El Culebrón

Definir el concepto de tradición nos resulta fácil y en consecuencia más aún determinar sus límites, la Real Academia define como aceptada la de comunicación o transmisión de doctrinas, costumbres o ritos, hechos de padres a hijos al paso de los tiempos y de generaciones.
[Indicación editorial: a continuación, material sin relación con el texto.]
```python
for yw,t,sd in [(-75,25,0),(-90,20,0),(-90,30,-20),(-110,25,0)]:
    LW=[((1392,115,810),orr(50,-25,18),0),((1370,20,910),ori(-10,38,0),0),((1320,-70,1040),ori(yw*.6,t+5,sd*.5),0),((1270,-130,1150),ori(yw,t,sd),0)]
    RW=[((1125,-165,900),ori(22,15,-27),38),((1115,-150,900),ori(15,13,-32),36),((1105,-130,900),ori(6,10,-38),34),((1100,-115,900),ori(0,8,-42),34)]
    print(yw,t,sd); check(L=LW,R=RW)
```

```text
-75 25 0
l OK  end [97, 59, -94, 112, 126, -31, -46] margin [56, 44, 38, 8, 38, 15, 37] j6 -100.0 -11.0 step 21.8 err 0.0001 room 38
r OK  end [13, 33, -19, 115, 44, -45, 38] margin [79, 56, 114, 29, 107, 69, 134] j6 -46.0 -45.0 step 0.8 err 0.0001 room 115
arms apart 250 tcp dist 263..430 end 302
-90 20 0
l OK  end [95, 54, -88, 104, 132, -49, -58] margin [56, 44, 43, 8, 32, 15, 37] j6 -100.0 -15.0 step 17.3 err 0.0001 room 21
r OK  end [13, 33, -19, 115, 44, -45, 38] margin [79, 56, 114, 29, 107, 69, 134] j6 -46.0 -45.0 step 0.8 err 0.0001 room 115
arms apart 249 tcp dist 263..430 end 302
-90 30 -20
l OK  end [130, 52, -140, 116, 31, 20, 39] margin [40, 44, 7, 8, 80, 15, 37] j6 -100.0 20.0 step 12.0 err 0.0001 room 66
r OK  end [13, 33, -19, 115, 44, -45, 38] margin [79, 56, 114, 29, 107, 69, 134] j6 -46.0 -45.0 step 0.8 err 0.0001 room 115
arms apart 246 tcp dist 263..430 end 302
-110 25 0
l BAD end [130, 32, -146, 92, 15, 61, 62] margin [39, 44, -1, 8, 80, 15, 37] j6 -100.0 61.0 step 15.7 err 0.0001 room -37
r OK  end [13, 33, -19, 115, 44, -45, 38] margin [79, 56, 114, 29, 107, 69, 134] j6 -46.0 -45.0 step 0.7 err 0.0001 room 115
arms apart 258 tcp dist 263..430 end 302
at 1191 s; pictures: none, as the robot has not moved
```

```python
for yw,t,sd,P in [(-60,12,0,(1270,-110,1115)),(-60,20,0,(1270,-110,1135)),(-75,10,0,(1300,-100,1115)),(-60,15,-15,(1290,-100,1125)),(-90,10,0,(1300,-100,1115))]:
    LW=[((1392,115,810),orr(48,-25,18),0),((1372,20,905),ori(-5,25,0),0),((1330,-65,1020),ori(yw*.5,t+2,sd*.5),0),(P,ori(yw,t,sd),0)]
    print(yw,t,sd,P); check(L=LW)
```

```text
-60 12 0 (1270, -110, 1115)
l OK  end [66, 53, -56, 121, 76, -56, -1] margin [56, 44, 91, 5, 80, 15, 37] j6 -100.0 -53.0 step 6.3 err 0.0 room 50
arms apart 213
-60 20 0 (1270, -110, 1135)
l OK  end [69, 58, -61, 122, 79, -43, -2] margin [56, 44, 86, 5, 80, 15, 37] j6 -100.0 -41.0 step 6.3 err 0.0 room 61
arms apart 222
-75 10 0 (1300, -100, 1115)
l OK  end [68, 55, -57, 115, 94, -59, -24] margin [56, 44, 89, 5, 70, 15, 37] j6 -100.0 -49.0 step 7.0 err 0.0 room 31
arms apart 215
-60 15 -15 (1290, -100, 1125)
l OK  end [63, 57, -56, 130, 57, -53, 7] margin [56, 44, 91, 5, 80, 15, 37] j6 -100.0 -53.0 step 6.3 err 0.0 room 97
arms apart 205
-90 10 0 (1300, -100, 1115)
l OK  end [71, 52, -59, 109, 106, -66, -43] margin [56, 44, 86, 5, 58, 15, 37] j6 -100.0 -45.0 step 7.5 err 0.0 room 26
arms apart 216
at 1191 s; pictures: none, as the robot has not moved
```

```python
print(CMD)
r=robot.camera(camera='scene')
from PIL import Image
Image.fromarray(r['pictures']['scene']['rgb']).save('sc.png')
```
No debe alarmarse la plebe callejera, ni contentar las personas que siguen esas largas e insulsas series de televisión a las que llaman culebrones, ya que mi artículo irá basado en una antigua tradición de nuestro pueblo; por desgracia Orellana pierde a pasos agigantados sus costumbres y al mismo tiempo su identidad. Esta identidad está decayendo tanto que a no ser por algunas personas cultas que se mueven contra viento y marea, Orellana se convertirá en un “verbajo” de mezclas de costumbres que traen de más allá, las que forzosamente para sobrevivir tienen que emigrar de nuestra localidacd.

El Culebrón al que me refiero es esa enfermedad tan latosa que de vez en cuando le aparece a una persona caracterizada por unas vejigas rojo-amarillentas y que según quien las padece además de altas fiebres suelen ir acompañadas por intensos picores. Estas ampollas, si no se curan van extendiéndose gradualmente y, en consecuencia, la subida de la fiebre y picores. La variedad de herpes son muchos y pensando que sería largo y aburrido hablar de todos, por eso omito los nombres cientificos, quedando éstos para la medicina y sus doctores.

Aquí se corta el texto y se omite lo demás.